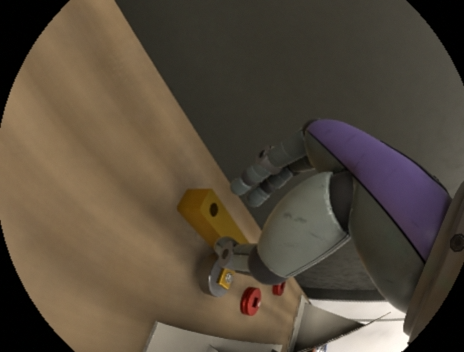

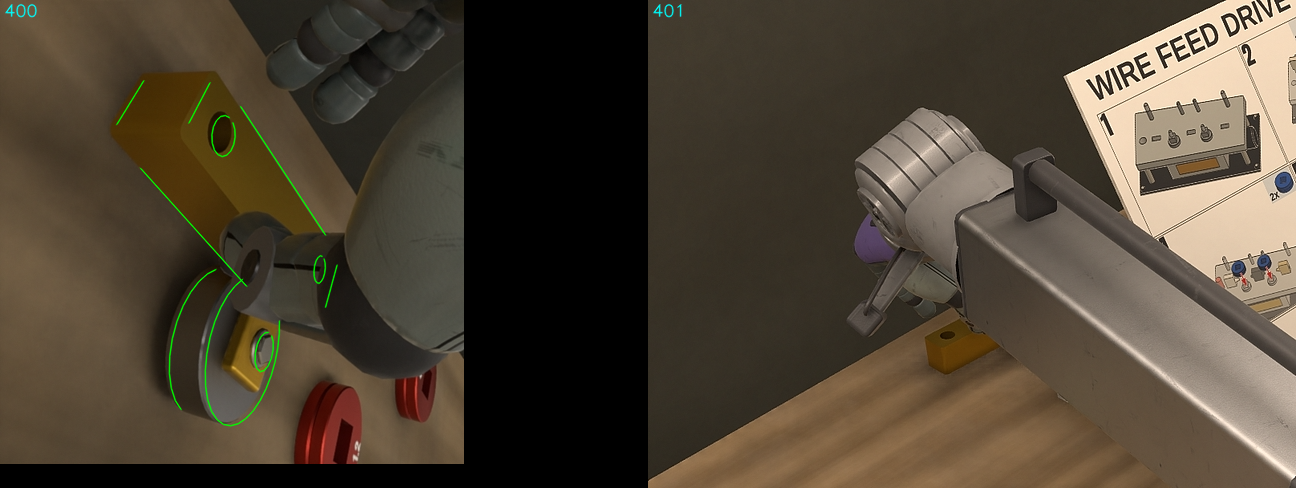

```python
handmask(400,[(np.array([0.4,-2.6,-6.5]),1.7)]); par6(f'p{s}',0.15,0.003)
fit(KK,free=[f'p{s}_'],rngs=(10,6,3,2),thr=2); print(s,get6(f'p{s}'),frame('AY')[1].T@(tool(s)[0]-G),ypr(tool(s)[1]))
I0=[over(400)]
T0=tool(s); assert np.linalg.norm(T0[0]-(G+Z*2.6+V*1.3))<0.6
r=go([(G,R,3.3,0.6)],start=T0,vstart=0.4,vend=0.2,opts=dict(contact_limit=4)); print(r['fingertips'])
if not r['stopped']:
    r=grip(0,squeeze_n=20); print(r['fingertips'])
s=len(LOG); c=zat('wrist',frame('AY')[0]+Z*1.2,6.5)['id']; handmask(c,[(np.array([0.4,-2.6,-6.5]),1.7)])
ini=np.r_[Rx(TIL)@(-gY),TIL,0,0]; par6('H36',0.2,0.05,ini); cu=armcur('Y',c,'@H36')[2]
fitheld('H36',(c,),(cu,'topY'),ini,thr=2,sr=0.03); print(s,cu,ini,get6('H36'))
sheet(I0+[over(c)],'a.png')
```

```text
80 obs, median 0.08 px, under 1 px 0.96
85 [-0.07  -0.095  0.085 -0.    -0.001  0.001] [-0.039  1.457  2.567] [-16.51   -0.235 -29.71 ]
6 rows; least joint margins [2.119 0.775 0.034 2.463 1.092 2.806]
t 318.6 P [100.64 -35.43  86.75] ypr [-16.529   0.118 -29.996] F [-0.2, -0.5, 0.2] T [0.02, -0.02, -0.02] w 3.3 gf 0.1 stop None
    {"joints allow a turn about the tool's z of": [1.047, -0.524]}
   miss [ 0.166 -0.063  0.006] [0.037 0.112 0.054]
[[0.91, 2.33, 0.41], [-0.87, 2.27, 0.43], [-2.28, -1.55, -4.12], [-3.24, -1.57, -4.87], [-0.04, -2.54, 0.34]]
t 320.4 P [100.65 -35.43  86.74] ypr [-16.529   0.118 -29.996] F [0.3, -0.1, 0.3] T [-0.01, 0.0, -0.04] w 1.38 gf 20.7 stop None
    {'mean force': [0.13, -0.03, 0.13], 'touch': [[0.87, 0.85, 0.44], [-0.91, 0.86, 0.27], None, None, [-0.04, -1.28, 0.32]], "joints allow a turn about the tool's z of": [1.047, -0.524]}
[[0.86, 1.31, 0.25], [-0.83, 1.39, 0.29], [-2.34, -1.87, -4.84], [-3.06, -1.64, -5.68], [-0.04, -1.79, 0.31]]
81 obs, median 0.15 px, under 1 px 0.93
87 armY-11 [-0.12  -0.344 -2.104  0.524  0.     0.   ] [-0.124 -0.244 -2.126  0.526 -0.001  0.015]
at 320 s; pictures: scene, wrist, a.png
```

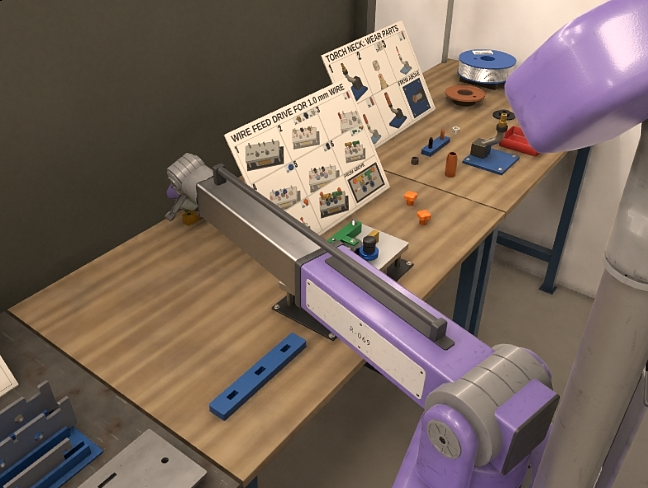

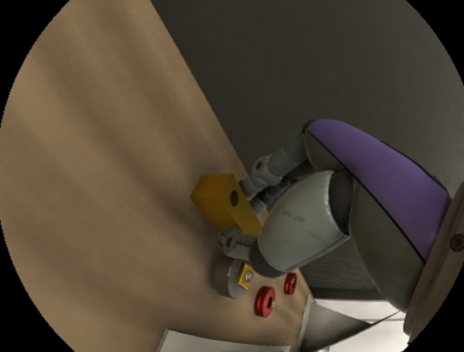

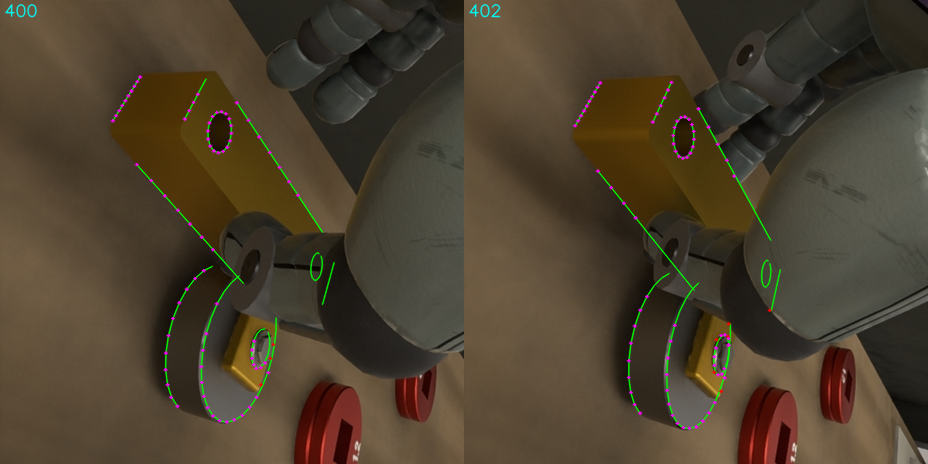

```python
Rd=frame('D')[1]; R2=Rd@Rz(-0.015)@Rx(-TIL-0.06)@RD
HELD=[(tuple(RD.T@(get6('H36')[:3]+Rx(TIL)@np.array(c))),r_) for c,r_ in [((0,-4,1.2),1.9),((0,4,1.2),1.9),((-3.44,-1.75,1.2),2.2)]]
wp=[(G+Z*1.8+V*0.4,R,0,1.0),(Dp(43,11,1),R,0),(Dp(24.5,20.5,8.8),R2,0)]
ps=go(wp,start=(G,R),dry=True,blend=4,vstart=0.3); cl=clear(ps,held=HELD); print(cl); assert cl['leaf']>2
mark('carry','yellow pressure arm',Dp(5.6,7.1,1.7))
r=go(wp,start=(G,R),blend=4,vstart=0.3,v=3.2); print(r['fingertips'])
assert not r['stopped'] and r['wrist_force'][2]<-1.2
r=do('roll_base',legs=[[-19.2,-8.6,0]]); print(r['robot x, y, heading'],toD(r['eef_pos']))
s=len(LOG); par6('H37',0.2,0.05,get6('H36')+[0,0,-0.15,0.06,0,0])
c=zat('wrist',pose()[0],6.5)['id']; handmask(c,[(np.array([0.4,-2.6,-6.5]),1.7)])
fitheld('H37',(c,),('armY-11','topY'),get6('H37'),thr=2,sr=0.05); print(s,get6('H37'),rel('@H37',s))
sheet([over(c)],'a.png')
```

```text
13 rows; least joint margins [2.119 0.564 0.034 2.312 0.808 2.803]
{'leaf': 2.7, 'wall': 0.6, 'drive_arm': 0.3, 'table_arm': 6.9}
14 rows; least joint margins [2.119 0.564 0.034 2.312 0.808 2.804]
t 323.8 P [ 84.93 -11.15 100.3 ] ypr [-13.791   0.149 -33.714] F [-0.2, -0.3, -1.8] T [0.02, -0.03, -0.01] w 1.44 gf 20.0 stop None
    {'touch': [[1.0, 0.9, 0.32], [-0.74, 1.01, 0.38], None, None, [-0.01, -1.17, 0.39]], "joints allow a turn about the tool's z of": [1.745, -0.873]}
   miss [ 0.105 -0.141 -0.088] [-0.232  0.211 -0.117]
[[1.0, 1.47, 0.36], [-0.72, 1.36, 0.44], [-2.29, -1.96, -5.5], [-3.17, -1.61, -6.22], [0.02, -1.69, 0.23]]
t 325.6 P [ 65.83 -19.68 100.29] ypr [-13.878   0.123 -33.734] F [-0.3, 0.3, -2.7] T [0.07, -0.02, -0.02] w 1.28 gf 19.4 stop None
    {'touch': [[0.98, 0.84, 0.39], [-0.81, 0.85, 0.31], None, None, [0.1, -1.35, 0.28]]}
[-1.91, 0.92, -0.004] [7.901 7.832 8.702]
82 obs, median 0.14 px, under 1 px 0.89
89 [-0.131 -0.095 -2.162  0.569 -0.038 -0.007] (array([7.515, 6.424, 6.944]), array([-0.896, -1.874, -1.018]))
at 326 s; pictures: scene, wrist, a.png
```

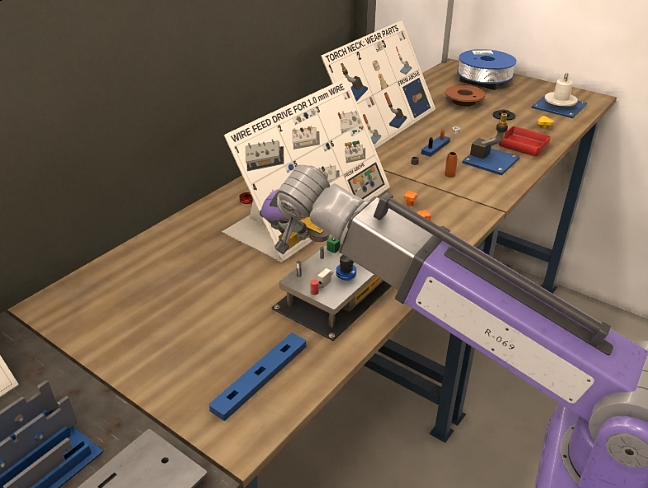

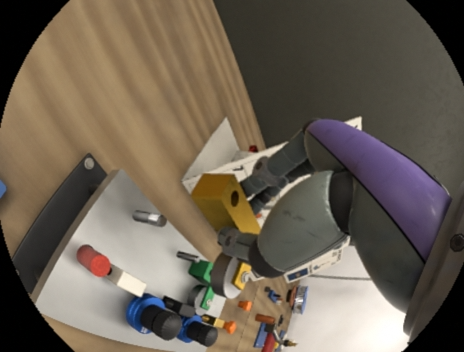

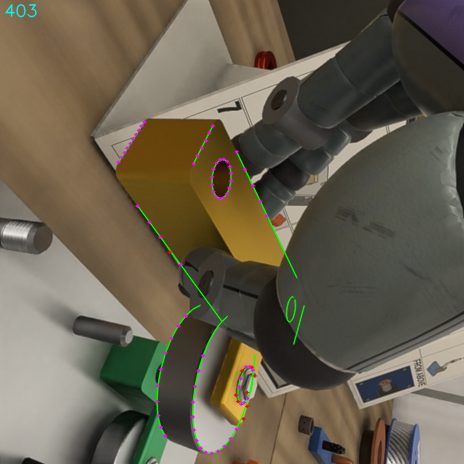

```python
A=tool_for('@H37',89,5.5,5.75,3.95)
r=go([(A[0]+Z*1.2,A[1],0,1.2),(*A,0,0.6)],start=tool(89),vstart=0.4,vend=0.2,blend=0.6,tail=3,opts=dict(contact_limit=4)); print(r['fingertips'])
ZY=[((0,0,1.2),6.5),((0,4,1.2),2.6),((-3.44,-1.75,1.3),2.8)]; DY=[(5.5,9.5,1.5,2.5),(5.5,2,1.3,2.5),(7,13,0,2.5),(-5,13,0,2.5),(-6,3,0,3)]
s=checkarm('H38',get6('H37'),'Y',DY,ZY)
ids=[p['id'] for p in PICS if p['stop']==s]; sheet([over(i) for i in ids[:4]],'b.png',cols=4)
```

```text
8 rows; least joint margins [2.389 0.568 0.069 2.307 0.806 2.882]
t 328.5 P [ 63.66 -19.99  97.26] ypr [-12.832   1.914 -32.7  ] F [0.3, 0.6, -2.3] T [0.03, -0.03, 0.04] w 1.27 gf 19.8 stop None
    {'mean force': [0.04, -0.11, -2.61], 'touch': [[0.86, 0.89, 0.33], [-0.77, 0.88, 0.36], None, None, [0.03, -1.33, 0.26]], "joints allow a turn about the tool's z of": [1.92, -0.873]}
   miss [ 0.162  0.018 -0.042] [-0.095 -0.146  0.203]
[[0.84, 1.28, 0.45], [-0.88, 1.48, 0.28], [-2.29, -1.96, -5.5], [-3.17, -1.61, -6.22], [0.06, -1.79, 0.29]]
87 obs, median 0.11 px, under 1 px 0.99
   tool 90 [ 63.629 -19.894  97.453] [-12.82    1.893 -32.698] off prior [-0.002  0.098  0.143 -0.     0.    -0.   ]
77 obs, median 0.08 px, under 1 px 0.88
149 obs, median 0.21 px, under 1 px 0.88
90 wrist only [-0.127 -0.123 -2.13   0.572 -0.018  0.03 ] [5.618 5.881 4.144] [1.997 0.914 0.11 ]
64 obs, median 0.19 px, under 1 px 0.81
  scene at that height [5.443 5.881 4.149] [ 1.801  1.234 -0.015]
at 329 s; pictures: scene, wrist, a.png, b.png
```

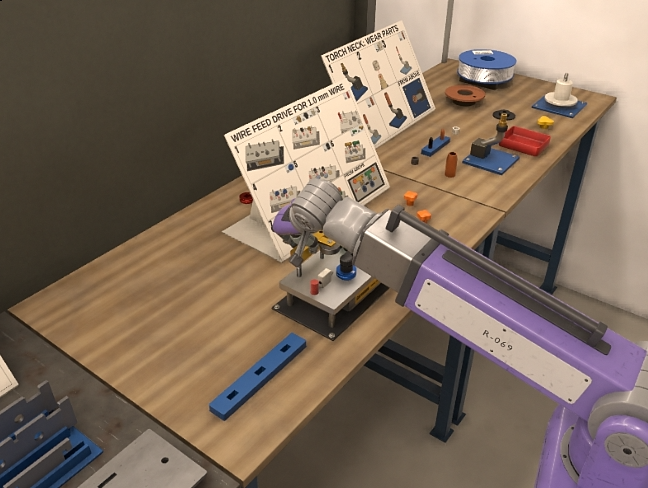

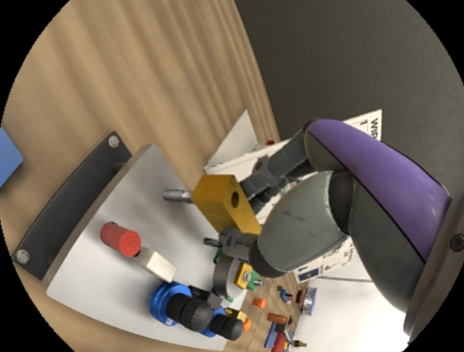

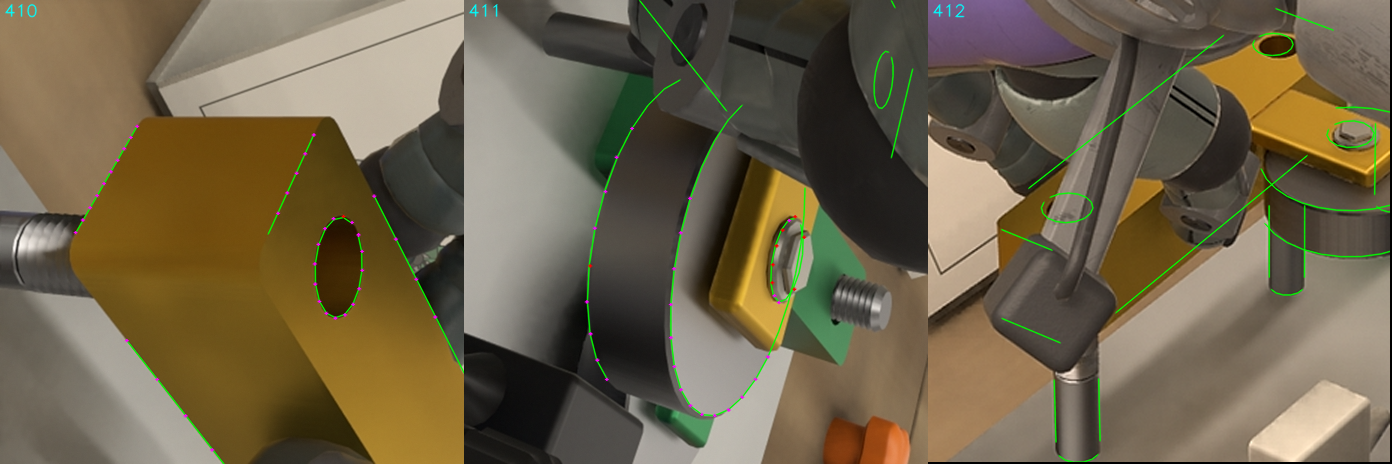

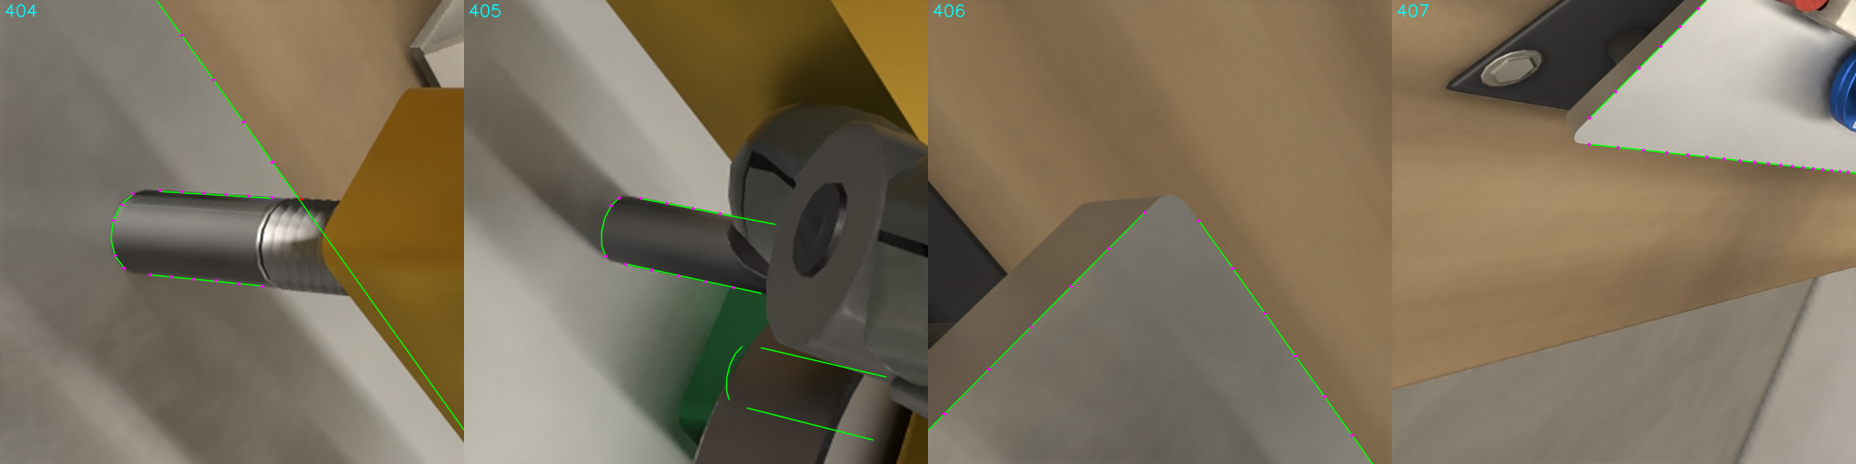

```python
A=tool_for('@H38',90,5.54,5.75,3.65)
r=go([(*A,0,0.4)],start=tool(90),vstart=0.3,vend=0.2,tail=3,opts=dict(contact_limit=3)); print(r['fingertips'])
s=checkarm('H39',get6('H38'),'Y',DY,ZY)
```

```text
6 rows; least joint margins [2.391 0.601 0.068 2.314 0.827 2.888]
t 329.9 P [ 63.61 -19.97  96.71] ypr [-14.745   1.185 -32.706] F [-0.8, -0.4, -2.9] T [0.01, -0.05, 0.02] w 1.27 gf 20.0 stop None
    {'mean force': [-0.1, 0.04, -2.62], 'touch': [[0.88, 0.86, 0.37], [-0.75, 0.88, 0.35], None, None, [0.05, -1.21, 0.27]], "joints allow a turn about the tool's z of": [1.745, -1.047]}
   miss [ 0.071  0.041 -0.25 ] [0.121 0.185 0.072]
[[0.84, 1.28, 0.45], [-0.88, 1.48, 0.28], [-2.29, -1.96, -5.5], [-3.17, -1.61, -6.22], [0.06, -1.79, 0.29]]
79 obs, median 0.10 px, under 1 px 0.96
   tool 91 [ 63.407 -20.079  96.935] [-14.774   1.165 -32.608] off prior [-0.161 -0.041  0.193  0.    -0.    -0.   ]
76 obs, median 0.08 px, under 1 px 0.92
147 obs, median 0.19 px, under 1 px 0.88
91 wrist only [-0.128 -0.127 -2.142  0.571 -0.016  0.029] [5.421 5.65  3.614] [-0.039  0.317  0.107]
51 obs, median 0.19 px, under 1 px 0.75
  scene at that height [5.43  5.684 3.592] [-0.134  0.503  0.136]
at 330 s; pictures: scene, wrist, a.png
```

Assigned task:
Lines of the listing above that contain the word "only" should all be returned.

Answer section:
90 wrist only [-0.127 -0.123 -2.13   0.572 -0.018  0.03 ] [5.618 5.881 4.144] [1.997 0.914 0.11 ]
91 wrist only [-0.128 -0.127 -2.142  0.571 -0.016  0.029] [5.421 5.65  3.614] [-0.039  0.317  0.107]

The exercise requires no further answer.